Mainly the Court of International Trade, but some of it was like NAFTA panels. We do NAFTA appeals at the time. Dewey Ballantine historically represented petitioners, meaning American industry. We represented the lumber industry against Canada or Quebec. We would represent the steel industry against steel manufacturers from around the world, from the UK to France and China. You name it.

We had specialties like photographic film and paper. We represented Kodak in disputes against Fujifilm and paper. It was a highly specialized practice. It really only existed in Washington, DC, and in New York. At some point, I realized that I was really driving myself into a very small niche. My ability to find clients was going to be negligible. I took opportunities. Did you work for a big firm out of law school?

I did. It is funny because my path was five years in big law, corporate M&A. This was the plan from the beginning. I am going to do a five-year corporate M&A. I am going to go in-house. I am going to rise up and become a GC. Hardly anybody. I thought that was just like the normal path. Hardly anybody I have interviewed.

They did not get that memo. Joe, why didn’t you call me? That would have saved me a lot of time. Trust me.

What I thought of as the traditional path to the GC chair. This is what is fascinating to me is like, we are right now in DC, early in your career. How did you get from there to a GC job? That is what fascinates me.

The reason I ask you this question is because I am sure the same thing happened to you, is you would be working and then just in an email, it would go to everyone, not just you, “Would you like to help with Project X? You would have to go to the New York office.” Everyone got those emails. My Neanderthal mind was like, this is a career-limiting move here.

If you are only going to do Title XIX work and you are only going to do Title II work, you either like better have a lot of beer buddies who are like presidential candidates or like steel magnets or something like that. Short of that, you are going to get stuck. I started volunteering for these projects that had a broader application. They would bring me into contact with a broader array of corporate executives, not like super-specialized people.

That got me into very large, complex litigation suits. A lot of them were life sciences-oriented, large pharmaceutical companies, health insurance companies, etc. I also tried to volunteer in DC at the local government level. It was called an ANC commissioner. I was an ANC commissioner. People would come to the commission for various reasons. That brought me into contact with some local executives.

That is when I started meeting people face-to-face who were not introduced to me by the firm. This was, smash cut to the late 1990s, at this point where AOL was just bursting at the seams. People were leaving the company and creating their own startups. All those startups were like Northern Virginia and Metro DC.

If you were going out to bars and restaurants and doing the business development circuit, you would run into those people. Just by doing that, I got a small group of half a dozen little startup clients that were interested in legal counsel. I excitedly talked to partners at Dewey Ballantine about it. They would roll their eyes. They would be like, “We are not interested in your little start-up. Could you please go?”

We certainly do not want the conflicts.

I was just super naive. I did not have your play sheet about the five years or whatever it was. I was struggling. There was a smaller firm, a Richmond, Virginia-based firm by the name of Williams Mullen, which will market not this thing basically. Fortune 500. They had Fortune 500 companies, but not as many of them.

Your entrepreneurial instincts, which are going to take you far, as we are going to hear.
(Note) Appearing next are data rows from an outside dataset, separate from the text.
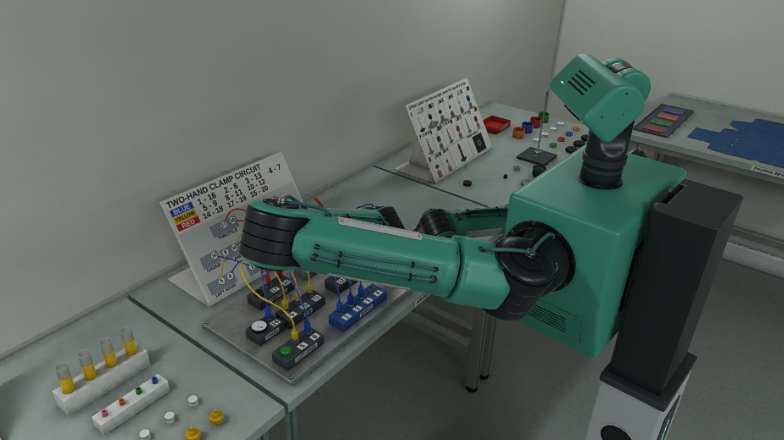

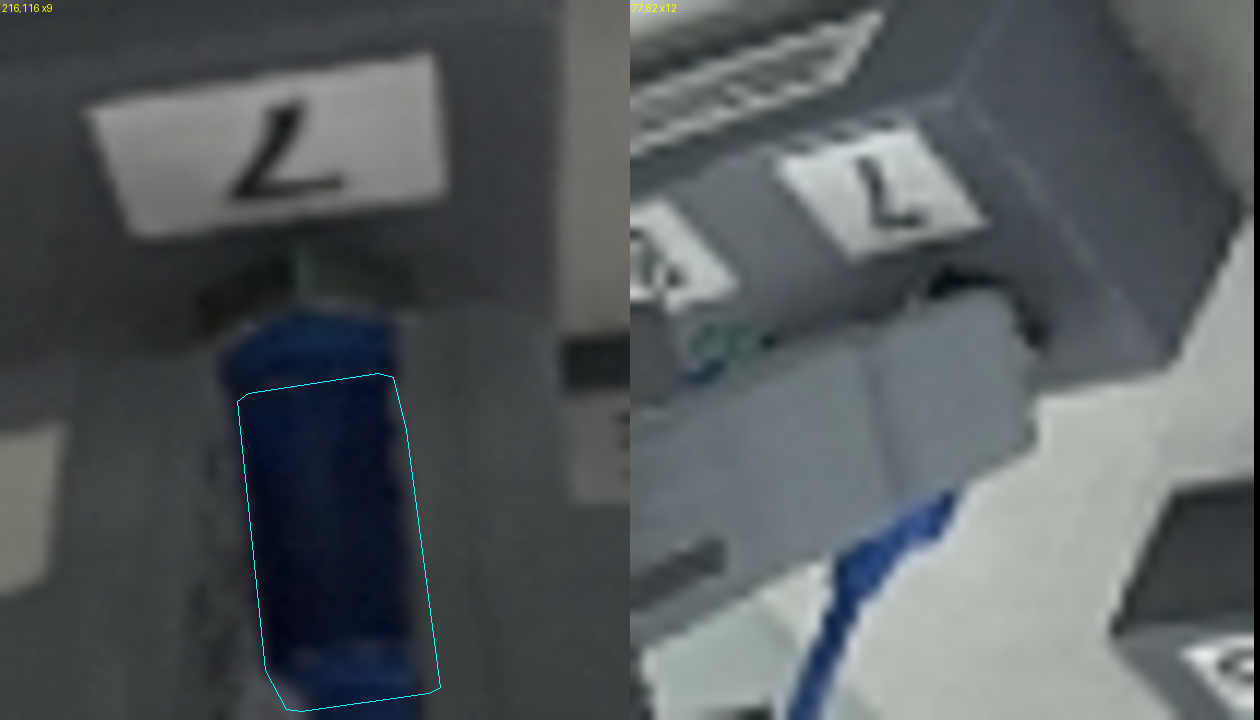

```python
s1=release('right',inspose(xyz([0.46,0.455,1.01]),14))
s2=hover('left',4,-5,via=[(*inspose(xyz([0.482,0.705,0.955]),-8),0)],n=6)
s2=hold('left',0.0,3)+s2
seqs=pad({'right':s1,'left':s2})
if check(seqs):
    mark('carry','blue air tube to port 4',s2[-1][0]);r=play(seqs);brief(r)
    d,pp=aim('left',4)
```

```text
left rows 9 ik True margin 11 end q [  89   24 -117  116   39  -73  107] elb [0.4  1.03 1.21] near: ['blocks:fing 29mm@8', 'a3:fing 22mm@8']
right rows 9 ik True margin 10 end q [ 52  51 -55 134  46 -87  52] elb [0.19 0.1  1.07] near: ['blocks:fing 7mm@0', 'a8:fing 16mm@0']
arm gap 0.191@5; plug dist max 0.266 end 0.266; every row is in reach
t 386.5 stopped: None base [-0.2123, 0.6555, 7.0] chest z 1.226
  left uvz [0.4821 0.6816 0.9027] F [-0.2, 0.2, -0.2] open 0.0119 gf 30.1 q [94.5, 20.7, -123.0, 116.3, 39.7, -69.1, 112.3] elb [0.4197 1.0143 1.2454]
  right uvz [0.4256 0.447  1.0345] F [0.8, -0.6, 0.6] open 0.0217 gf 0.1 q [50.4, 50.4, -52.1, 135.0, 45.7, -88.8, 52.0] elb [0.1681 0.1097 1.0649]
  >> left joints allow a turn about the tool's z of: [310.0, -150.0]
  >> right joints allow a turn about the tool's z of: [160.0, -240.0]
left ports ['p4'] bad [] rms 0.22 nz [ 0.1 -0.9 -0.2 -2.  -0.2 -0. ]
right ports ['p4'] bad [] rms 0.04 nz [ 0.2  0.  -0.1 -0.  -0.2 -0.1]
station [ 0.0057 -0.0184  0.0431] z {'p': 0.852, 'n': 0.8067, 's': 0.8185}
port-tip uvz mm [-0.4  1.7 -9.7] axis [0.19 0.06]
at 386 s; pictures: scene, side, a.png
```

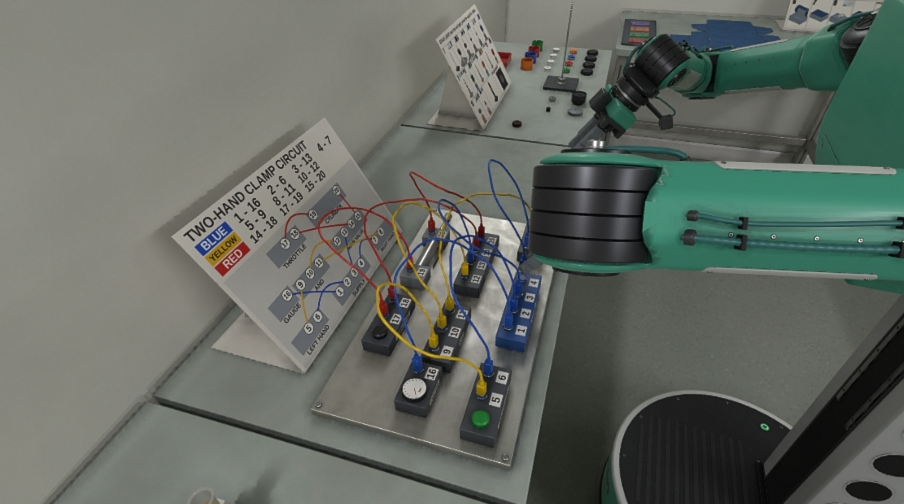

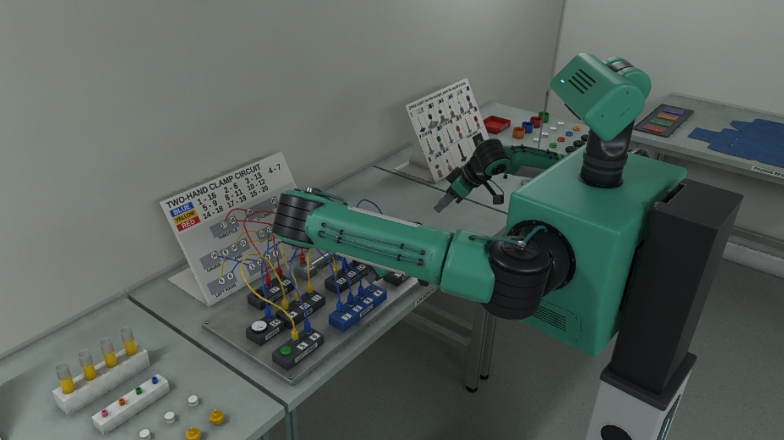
That is when I jumped ship from Dewey Ballantine to Williams Mullen. As you may or may not remember, depending on how involved you were with tech. That is when the Internet bubble burst. AOL was shrinking. These startups were dying on the vine. Just as I had made partner at this new firm, it took a little bit of time to work through the system, but collecting bills became harder. Hard luck stories became more frequent.

These entrepreneurs and executives were people with whom I had become friends. I had known for years from my time at Dewey Ballantine when I brought them over with me to Williams Mullen. Busting their chops to try and ring a few grand that they did not have anyway. That whole arc started to sour. That was around the time.

I am accelerating this here from a summary standpoint, but I got a phone call. Everyone was getting phone calls from headhunters. I would field calls from headhunters. Most of them were totally irrelevant or not of interest, or I was utterly unqualified for them. There was this one where the guy kept talking about being a GC for a hotshot internet company that was funded on Madison Avenue. That seemed interesting.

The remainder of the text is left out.